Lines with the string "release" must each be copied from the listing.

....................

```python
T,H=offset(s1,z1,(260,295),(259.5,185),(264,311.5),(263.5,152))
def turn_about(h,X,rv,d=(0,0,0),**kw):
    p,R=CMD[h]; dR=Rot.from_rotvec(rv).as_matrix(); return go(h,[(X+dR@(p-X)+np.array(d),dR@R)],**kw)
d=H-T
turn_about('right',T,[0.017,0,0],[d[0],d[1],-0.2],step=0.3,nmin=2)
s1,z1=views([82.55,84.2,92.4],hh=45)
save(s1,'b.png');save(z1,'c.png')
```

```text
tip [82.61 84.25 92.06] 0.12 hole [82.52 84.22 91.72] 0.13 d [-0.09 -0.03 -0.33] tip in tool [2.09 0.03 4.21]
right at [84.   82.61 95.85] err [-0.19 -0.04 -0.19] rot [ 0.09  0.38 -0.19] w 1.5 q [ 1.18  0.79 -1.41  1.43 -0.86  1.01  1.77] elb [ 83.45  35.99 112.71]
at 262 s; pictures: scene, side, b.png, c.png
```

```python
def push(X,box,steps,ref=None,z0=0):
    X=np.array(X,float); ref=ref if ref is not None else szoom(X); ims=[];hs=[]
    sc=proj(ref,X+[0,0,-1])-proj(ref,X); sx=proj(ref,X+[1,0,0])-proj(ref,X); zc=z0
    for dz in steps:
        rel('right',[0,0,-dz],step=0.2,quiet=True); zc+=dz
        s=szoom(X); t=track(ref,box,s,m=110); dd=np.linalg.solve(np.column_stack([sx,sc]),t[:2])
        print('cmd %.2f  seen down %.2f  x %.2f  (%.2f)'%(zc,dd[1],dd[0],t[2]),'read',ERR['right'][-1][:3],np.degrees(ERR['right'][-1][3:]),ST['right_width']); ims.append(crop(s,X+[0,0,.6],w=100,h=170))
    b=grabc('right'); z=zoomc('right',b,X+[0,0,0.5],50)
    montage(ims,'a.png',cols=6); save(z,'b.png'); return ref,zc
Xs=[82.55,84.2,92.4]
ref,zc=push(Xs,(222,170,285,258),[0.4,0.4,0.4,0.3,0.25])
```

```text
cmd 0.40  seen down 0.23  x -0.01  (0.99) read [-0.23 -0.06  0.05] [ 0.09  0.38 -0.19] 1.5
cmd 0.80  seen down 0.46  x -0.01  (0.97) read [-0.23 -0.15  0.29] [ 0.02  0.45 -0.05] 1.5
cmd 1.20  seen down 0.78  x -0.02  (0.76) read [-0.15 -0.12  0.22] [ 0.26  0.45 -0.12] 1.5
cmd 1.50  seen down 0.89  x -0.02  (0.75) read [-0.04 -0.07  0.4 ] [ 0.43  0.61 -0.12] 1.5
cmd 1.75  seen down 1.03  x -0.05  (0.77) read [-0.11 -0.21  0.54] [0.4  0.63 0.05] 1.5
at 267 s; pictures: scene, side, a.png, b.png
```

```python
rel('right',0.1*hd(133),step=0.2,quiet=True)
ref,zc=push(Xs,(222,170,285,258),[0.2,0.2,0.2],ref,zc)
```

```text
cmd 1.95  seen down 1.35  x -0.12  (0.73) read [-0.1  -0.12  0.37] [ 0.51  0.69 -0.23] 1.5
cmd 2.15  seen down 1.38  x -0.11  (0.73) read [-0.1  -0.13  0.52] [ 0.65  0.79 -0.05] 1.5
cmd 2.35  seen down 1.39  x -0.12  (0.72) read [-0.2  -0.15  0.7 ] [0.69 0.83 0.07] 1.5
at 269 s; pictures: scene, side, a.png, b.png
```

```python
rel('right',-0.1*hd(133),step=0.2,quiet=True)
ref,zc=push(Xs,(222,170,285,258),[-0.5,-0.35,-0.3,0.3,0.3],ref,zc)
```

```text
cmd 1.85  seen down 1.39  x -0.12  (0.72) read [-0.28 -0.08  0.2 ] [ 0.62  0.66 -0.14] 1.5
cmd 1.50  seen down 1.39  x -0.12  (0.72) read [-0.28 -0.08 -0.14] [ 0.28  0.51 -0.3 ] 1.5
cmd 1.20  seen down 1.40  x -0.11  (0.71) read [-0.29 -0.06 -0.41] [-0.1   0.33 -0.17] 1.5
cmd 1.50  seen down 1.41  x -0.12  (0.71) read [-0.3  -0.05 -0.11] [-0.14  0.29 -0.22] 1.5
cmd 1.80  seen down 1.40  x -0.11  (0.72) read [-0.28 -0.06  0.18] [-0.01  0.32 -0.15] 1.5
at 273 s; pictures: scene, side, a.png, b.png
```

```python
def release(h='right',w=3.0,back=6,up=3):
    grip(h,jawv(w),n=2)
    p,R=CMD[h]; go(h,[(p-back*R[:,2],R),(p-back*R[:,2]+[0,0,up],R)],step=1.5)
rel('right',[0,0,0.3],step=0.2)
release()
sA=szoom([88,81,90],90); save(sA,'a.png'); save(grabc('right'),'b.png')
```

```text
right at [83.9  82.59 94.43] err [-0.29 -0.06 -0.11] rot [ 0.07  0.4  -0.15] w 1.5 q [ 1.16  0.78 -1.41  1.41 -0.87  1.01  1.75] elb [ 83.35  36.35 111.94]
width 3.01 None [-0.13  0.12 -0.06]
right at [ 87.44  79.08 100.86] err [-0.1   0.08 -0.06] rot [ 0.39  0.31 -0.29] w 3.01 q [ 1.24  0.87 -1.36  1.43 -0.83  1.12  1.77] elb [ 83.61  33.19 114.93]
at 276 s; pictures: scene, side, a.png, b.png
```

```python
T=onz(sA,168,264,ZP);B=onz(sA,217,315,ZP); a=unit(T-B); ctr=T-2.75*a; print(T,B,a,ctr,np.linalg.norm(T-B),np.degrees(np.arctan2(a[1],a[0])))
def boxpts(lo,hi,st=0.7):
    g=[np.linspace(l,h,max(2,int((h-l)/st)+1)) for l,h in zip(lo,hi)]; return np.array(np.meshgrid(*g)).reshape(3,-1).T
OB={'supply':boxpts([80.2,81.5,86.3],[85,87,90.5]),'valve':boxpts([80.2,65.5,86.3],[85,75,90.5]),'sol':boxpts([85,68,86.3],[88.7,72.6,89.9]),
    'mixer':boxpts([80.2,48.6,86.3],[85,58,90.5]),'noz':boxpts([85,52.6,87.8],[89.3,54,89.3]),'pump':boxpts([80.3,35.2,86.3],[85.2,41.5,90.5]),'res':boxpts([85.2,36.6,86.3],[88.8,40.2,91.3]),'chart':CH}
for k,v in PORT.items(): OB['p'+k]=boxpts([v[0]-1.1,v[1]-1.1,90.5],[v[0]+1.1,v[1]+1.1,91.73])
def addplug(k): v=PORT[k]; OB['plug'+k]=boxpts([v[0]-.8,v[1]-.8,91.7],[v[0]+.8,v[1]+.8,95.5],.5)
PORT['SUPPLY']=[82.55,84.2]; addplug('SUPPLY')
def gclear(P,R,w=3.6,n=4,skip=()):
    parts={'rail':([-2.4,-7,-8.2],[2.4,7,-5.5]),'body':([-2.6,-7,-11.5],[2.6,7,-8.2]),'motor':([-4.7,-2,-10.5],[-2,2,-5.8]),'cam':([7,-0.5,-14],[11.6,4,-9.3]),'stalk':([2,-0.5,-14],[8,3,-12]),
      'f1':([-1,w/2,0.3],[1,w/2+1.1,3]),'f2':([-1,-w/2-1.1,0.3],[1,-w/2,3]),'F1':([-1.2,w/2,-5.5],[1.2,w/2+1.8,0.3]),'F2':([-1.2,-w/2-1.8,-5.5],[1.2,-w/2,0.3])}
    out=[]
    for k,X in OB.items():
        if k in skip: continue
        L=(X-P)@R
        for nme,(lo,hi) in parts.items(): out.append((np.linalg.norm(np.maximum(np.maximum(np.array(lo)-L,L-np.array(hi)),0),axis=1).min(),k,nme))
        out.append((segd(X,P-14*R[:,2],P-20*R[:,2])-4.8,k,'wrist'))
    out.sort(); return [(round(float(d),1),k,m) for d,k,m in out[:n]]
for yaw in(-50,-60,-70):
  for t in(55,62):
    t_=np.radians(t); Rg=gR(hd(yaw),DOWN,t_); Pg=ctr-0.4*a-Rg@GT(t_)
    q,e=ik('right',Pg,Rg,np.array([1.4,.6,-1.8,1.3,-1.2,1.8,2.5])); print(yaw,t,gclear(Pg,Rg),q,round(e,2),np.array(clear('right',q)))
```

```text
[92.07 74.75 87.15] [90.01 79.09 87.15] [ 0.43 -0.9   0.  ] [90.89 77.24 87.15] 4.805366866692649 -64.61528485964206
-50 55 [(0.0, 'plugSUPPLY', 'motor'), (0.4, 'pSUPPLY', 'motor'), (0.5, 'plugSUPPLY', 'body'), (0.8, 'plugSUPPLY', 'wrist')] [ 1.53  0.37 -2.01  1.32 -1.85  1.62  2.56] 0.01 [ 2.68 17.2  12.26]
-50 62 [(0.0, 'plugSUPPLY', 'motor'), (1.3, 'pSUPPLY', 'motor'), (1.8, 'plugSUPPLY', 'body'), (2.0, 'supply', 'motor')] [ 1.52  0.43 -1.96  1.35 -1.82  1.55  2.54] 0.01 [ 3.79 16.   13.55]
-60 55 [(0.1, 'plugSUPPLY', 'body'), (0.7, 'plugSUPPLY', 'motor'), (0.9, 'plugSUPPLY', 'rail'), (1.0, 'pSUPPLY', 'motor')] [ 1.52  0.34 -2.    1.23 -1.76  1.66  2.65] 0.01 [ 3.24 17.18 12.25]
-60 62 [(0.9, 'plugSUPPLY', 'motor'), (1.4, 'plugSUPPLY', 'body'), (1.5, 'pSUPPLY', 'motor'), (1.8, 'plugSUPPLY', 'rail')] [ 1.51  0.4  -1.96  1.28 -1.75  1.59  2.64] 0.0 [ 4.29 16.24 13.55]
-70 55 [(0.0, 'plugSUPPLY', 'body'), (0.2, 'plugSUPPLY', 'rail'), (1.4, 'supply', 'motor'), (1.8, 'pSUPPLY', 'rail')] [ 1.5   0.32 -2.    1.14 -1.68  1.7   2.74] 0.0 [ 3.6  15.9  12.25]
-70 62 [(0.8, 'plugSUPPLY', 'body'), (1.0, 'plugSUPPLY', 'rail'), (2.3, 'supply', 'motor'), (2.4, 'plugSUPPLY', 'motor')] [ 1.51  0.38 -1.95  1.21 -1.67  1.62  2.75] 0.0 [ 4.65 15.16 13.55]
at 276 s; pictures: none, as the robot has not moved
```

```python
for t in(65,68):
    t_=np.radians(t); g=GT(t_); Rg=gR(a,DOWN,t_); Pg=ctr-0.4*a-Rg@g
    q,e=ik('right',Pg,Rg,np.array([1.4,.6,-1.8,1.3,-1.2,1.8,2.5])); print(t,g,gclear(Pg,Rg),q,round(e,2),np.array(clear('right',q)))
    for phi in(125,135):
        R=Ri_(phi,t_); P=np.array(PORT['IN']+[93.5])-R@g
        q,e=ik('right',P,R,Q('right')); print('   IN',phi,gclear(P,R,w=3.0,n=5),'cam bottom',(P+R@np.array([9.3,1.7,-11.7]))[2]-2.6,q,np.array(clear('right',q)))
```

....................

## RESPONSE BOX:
def release(h='right',w=3.0,back=6,up=3):
release()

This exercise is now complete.